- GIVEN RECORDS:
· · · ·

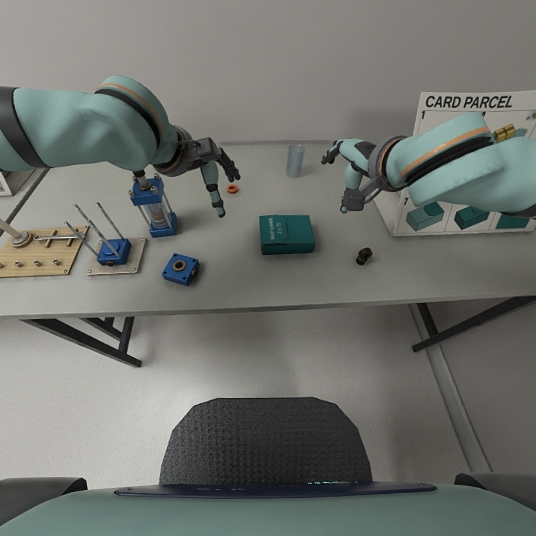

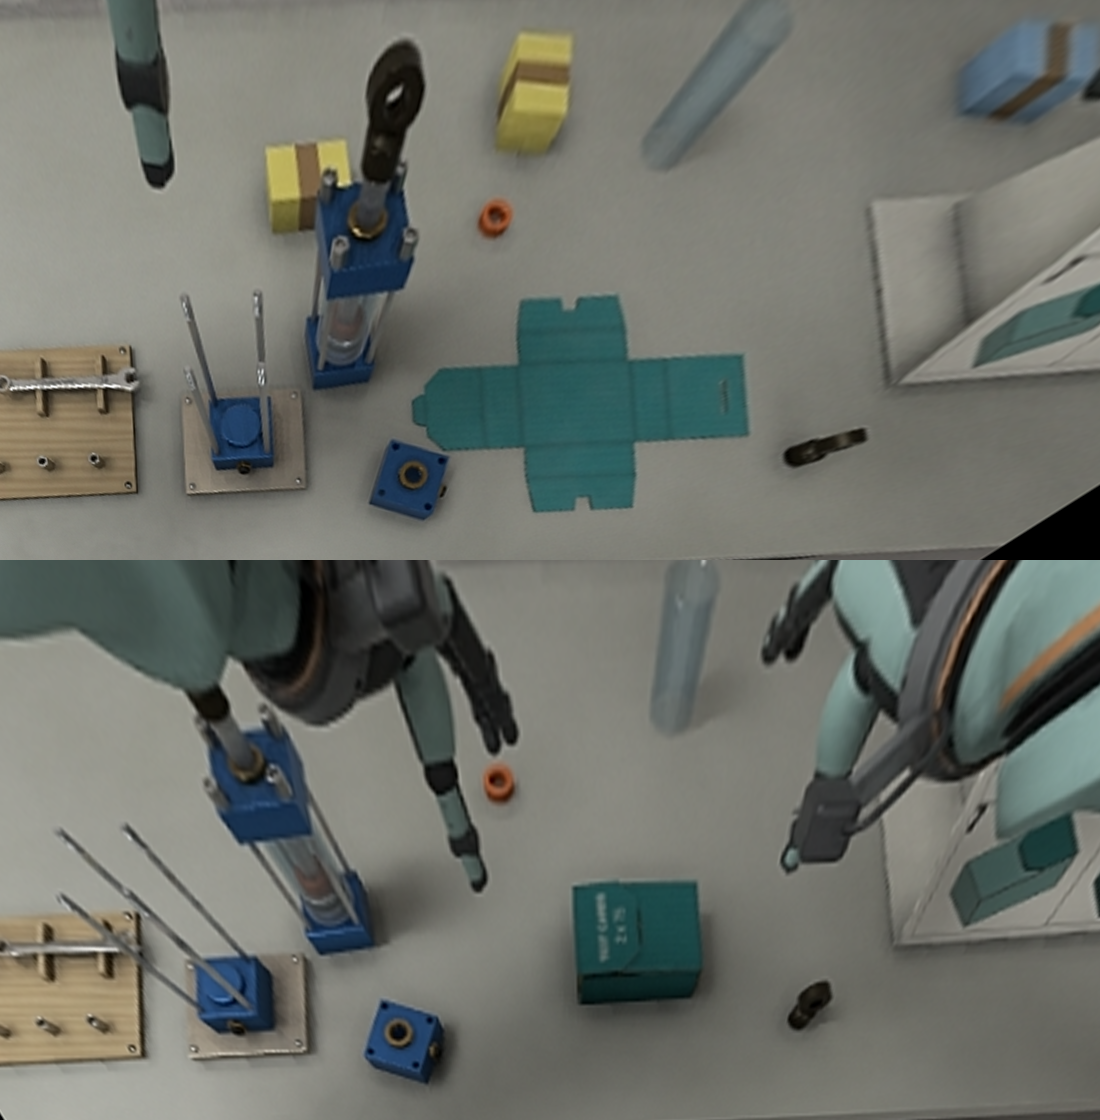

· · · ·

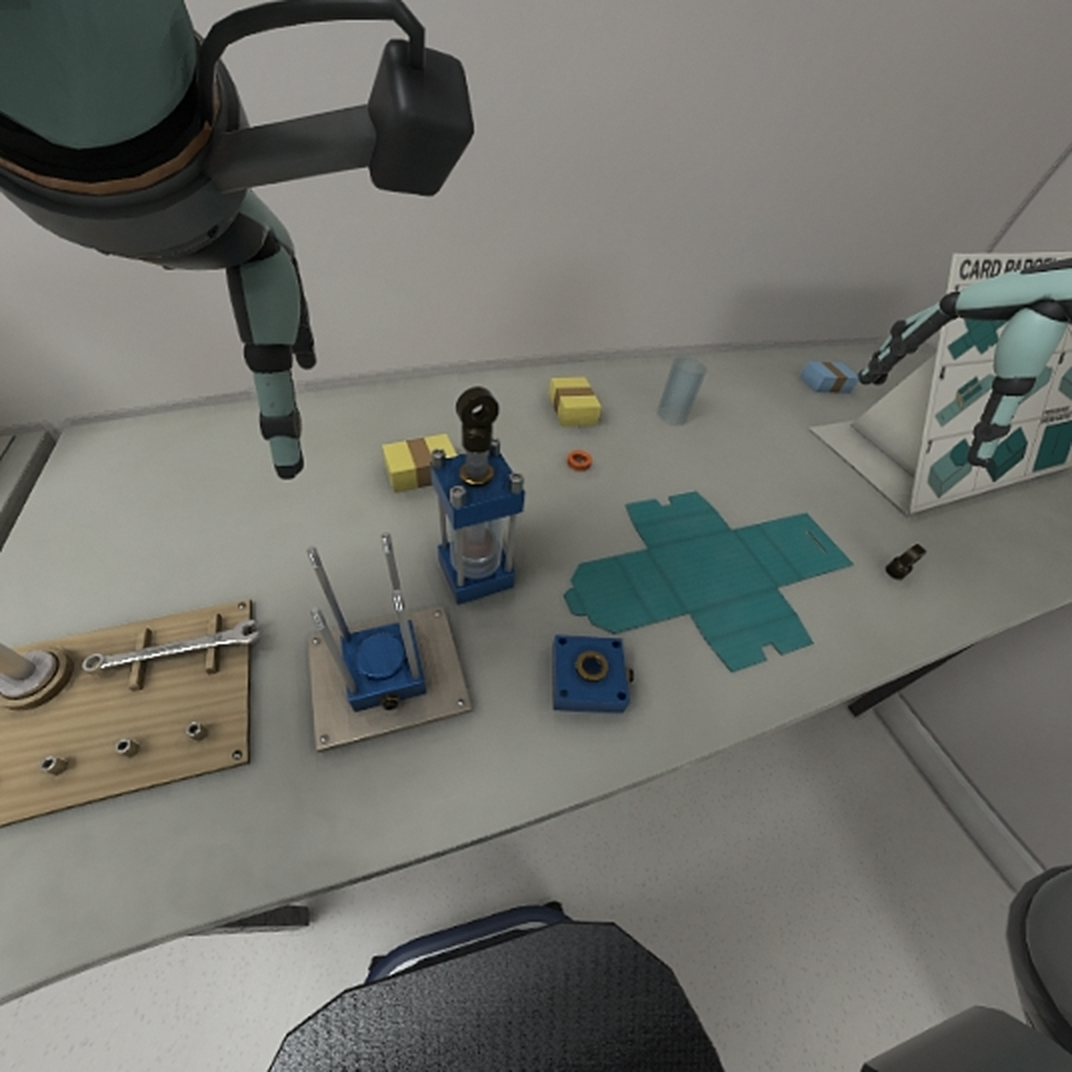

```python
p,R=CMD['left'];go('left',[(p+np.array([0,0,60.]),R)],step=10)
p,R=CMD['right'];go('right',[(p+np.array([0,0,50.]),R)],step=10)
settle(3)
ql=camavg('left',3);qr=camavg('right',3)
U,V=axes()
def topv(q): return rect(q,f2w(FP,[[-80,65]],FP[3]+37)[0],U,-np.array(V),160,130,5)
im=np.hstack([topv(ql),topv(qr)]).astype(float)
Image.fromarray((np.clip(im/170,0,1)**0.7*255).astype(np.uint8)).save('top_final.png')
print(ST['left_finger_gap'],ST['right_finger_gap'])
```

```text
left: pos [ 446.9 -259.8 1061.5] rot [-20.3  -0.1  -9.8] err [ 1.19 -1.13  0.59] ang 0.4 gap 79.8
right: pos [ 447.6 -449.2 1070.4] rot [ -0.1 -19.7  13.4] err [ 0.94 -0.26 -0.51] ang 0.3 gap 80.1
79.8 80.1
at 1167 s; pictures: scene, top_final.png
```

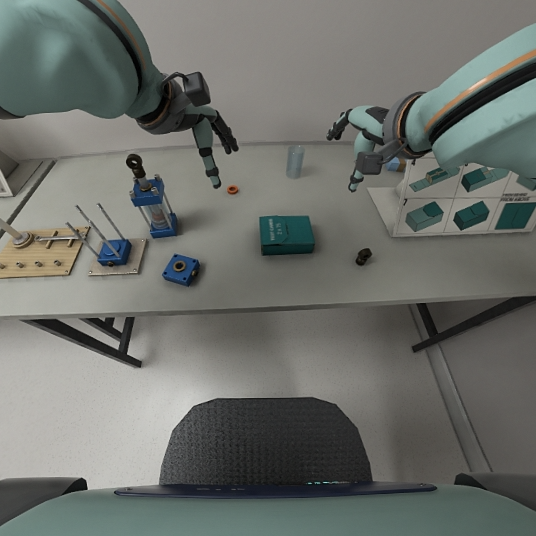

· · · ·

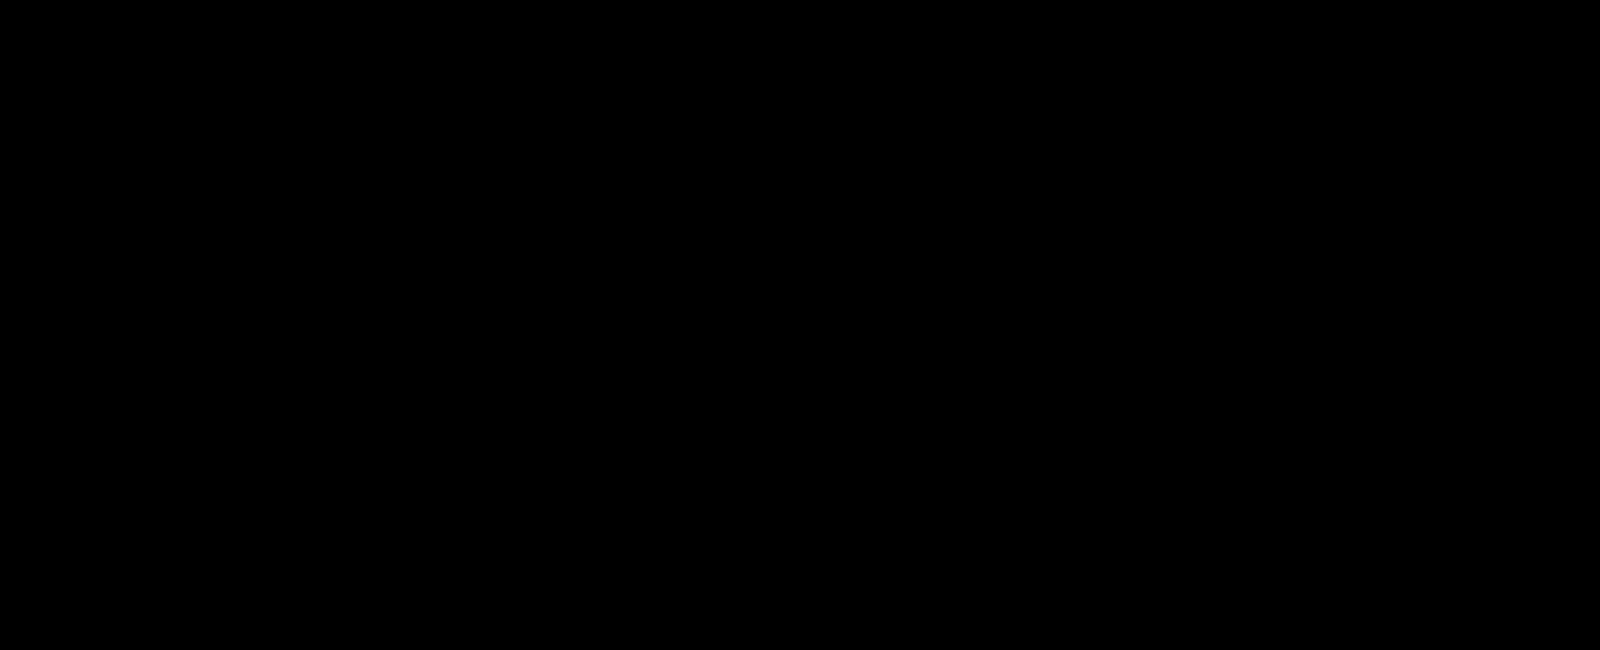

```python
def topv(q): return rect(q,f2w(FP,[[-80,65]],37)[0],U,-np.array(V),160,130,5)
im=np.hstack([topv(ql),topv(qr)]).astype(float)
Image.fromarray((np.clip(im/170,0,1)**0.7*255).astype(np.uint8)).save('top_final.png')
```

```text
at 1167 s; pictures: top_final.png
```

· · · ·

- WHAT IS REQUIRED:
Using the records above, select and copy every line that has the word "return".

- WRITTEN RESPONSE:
def topv(q): return rect(q,f2w(FP,[[-80,65]],FP[3]+37)[0],U,-np.array(V),160,130,5)
def topv(q): return rect(q,f2w(FP,[[-80,65]],37)[0],U,-np.array(V),160,130,5)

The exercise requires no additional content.